Since the Program began in 2009, the VCPR has been the first question asked during the FARM Program Second-Party Evaluations, highlighting just how critical this relationship is. The Program looks for producers to have “evidence” of a valid VCPR and often seek out the name and information for their Veterinarian of Record. Our FARM Animal Care Manual states: “A robust and intimate relationship with the farm’s veterinarian is crucial to safeguarding animal care.”

In the next version of the FARM Program, Version 3.0 which is due out January 1, 2017, the requirement will be that producers and their Veterinarians of records sign a VCPR form annually, or more often as needed. It has been a slow build to this point, but all of our technical advisors who help write the Program felt it was crucial to have a VCPR relationship be one that is documented and formally affirmed. The FARM Program is creating sample form for producers to utilize to meet this new guideline, which will be available on the National Dairy FARM Program website.

Beyond a Veterinarian of Records’ signature on the official VCPR form, however, the FARM Program will continue to look to veterinarians to provide more comprehensive and exhaustive services to help producers in meeting the new guidelines of FARM, and in ensuring the best animal care is provided on their dairies overall.

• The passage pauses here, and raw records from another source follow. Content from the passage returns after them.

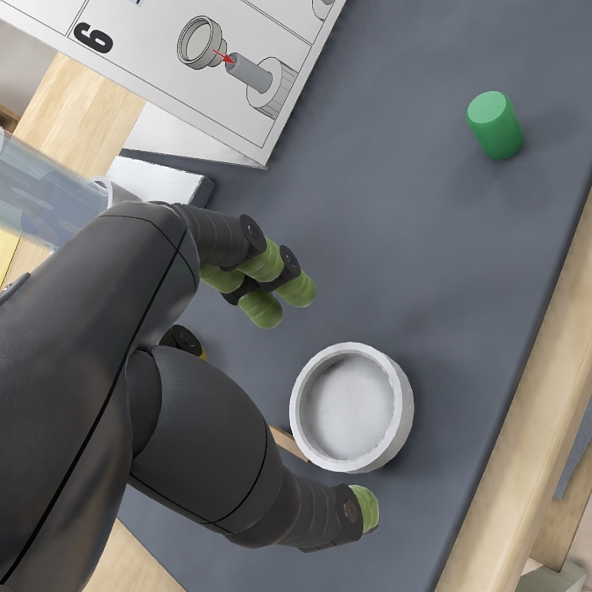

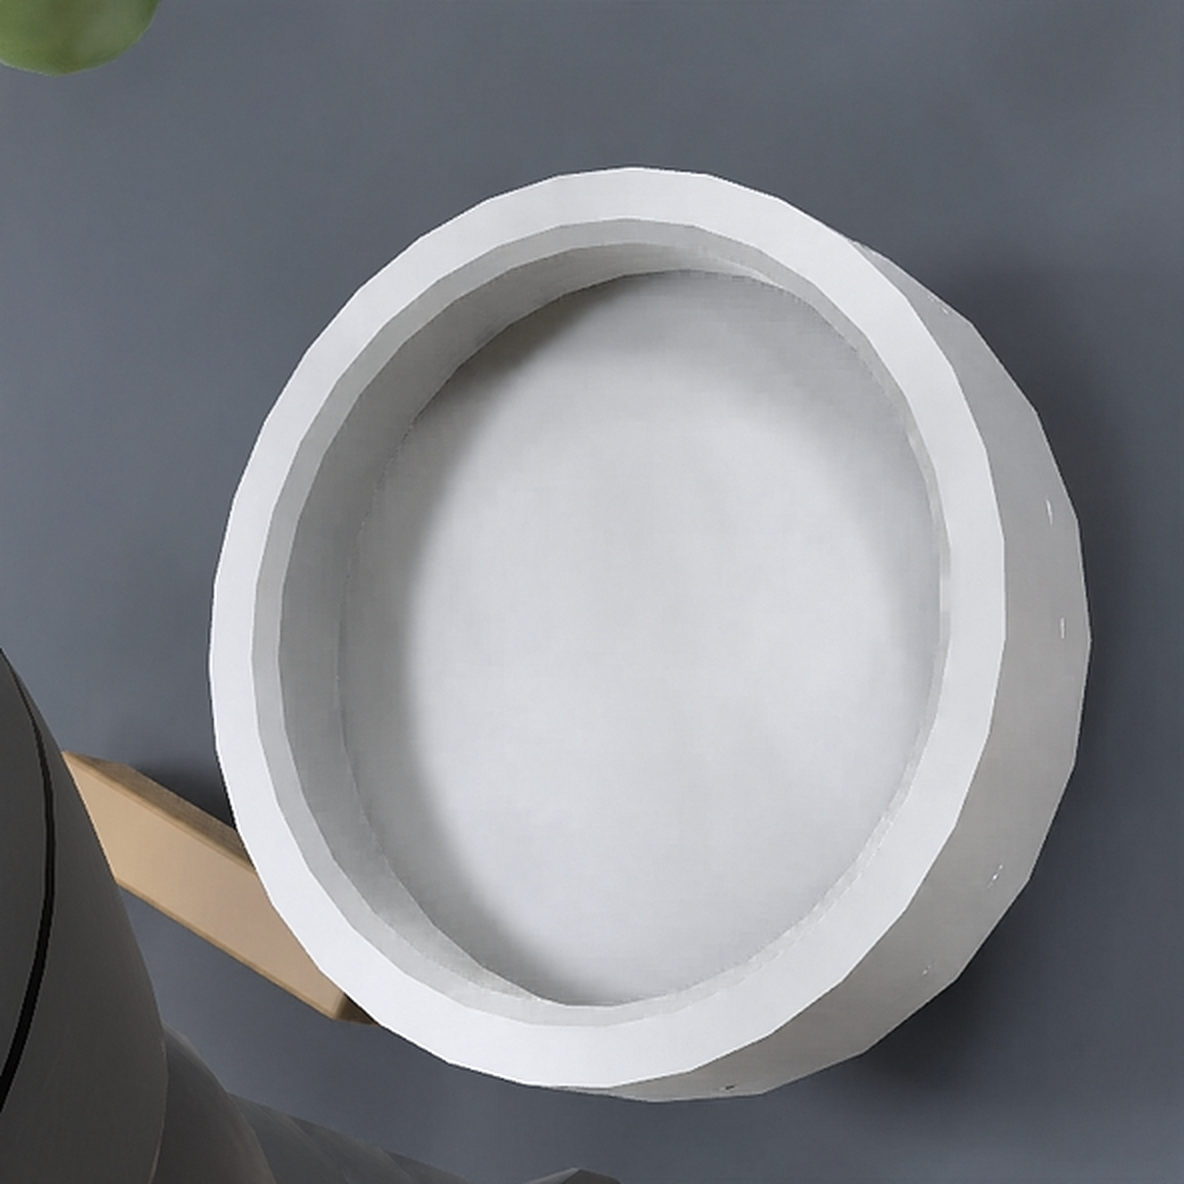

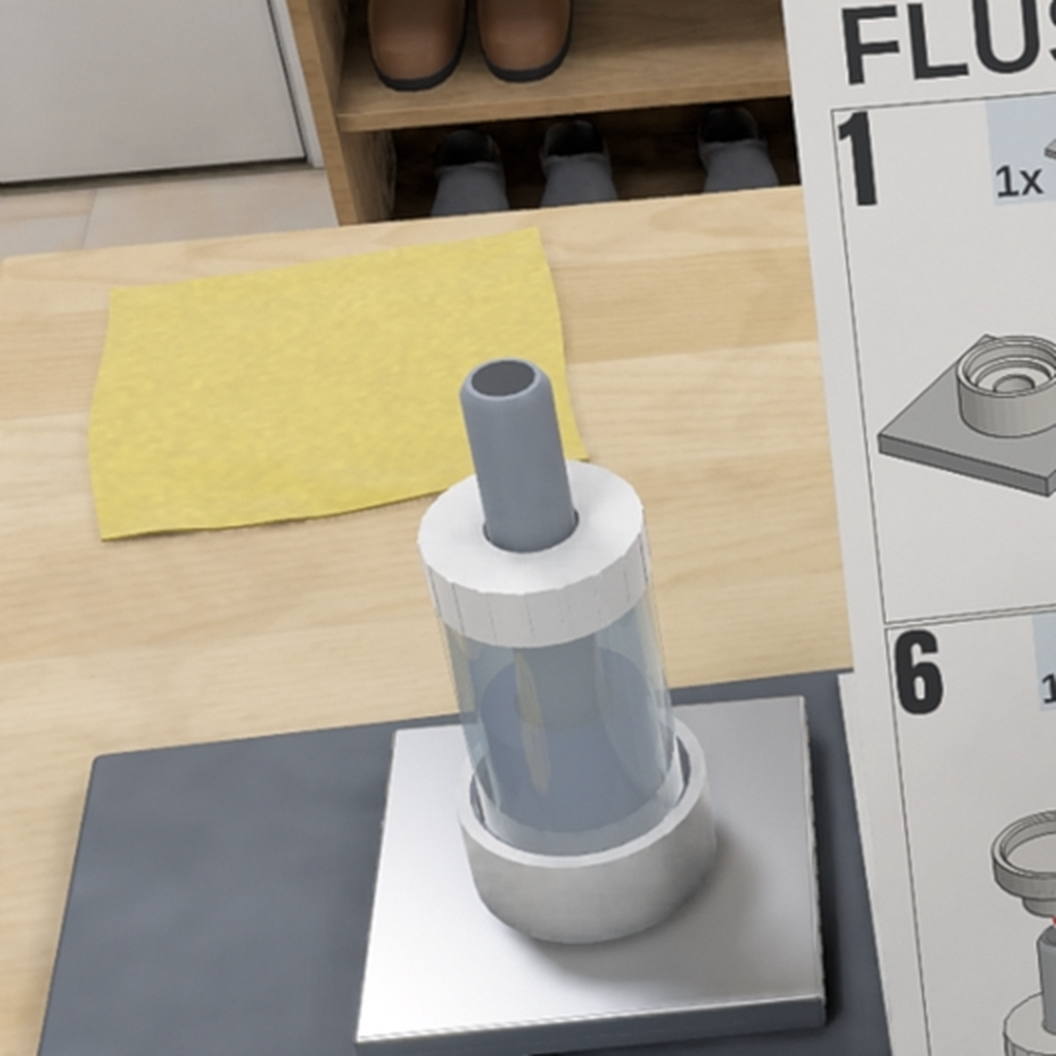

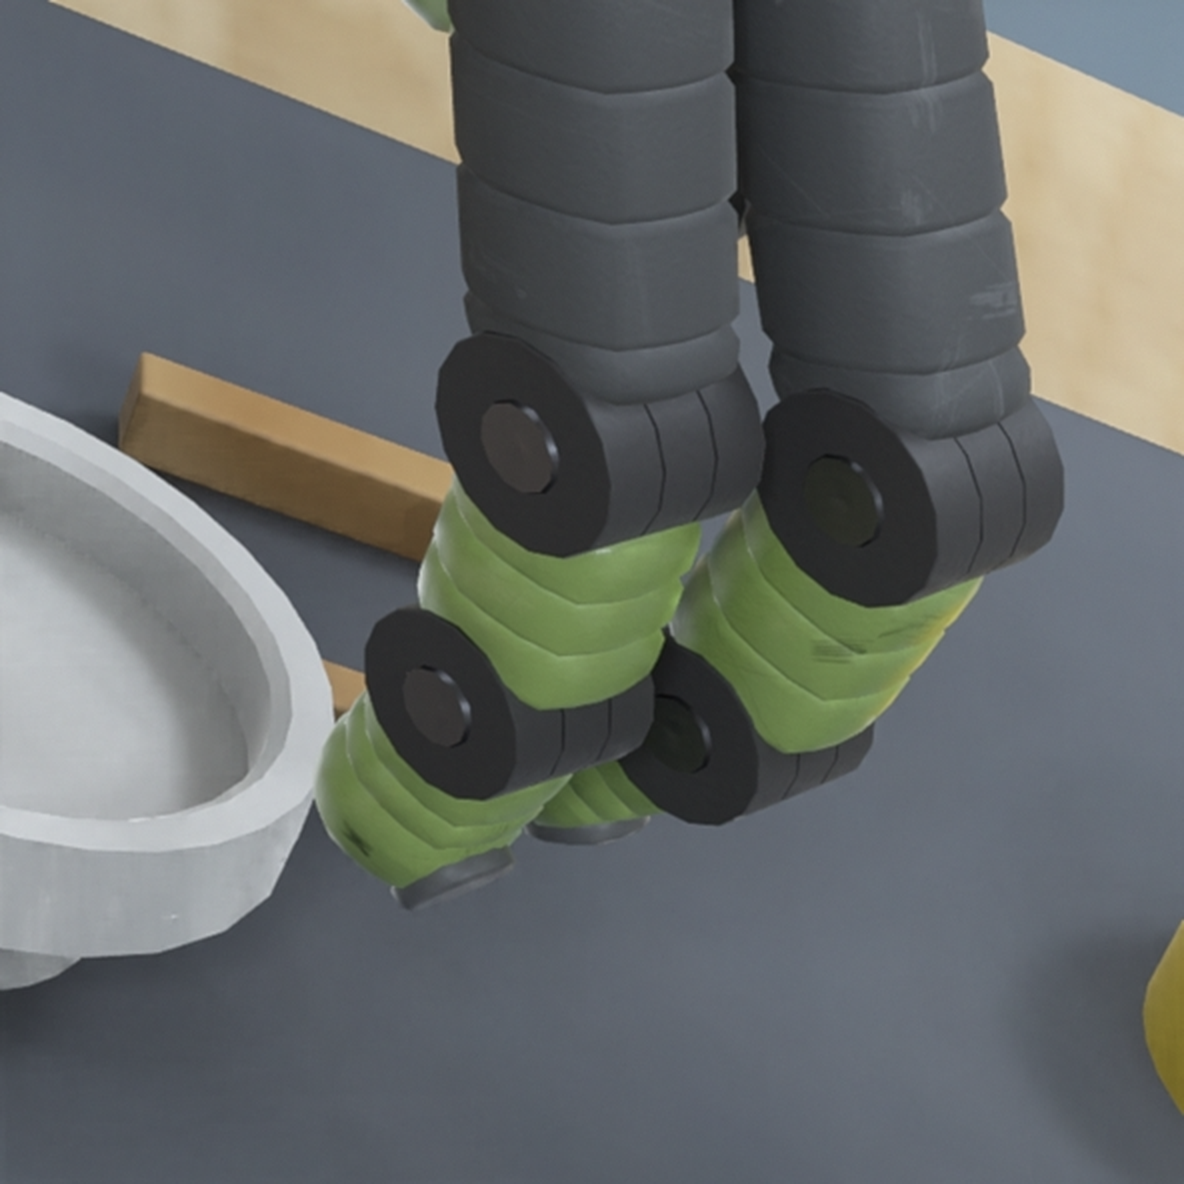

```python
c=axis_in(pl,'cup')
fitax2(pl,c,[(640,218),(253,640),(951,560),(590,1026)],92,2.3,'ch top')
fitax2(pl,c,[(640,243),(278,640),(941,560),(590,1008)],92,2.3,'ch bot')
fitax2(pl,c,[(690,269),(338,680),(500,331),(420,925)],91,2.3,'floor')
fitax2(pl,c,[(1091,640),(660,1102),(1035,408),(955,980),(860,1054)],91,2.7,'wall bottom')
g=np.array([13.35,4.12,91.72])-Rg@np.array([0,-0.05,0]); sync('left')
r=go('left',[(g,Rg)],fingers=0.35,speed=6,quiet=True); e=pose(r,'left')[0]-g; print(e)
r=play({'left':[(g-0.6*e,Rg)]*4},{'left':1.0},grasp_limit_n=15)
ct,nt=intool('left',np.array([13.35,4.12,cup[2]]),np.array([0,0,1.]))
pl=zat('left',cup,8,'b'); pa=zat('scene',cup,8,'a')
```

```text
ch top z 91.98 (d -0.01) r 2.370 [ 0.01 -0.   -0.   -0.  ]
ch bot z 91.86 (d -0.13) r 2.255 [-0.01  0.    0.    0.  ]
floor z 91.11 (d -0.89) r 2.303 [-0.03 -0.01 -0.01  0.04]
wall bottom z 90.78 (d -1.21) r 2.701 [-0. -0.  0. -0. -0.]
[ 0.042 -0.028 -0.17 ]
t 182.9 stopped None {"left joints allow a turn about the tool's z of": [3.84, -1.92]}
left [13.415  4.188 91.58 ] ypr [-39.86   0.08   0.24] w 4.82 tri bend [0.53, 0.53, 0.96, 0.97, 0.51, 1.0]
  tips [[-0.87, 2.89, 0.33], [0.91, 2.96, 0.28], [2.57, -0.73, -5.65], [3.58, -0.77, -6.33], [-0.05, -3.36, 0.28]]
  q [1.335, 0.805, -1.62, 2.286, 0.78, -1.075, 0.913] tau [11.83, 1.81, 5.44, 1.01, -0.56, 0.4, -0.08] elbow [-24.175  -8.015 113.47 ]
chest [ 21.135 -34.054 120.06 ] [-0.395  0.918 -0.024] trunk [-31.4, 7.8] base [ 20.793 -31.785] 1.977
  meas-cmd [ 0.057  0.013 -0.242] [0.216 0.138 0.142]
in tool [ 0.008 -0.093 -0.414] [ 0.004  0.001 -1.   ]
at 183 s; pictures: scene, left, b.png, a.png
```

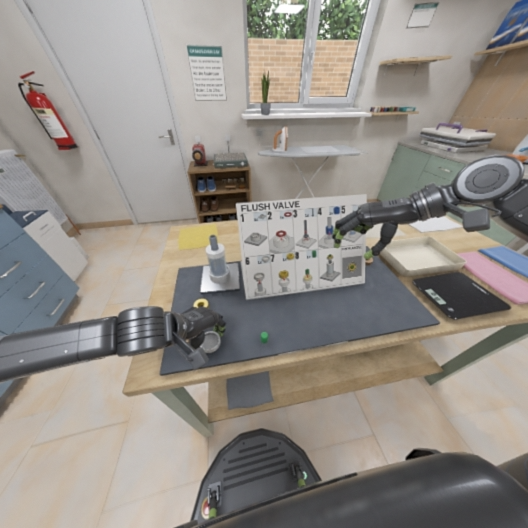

Specifically, the FARM Program requires written protocols on a number of critical animal care topics including pain management, euthanasia, calf care and non-ambulatory cow movement/management. Writing out these protocols—and training to them—can be a task that is done in partnership with a farm’s veterinarian. Producers will need the valuable perspectives on animal health and welfare that veterinarians have to help shape, and make stronger, these critical farm management protocols.

Beyond having in place strong, written protocols, producers will also be looking for experts to help provide training, or insights into how to conduct proper training, to make sure such protocols are followed. This is also an excellent, and much needed, role that the veterinarian can help play. Providing trainings for producers and their employees on key animal health and wellbeing topics will help to ensure that all producers are up to speed on the most relevant best management practices while also helping them meet a new FARM Program requirement: having all employees with animal care responsibilities trained in basic stockmanship as well as their assigned area of responsibility.

To the FARM Program, the VCPR goes so much further than the piece of paper with the required signatures. A familiar, collaborative and cohesive relationship between a farm owner/manager that their veterinarian of record is key to ensuring that animals on dairies nationwide remain healthy and well-cared for. Moreover, a good VCPR will ensure that producers are able to meet the latest requirements of FARM with ease. It is our hope that veterinarians will look comprehensively at the needs to dairies—beyond the prescription pad—to really help ensure that farmers are assuring responsible management in all aspects of herd health and animal care.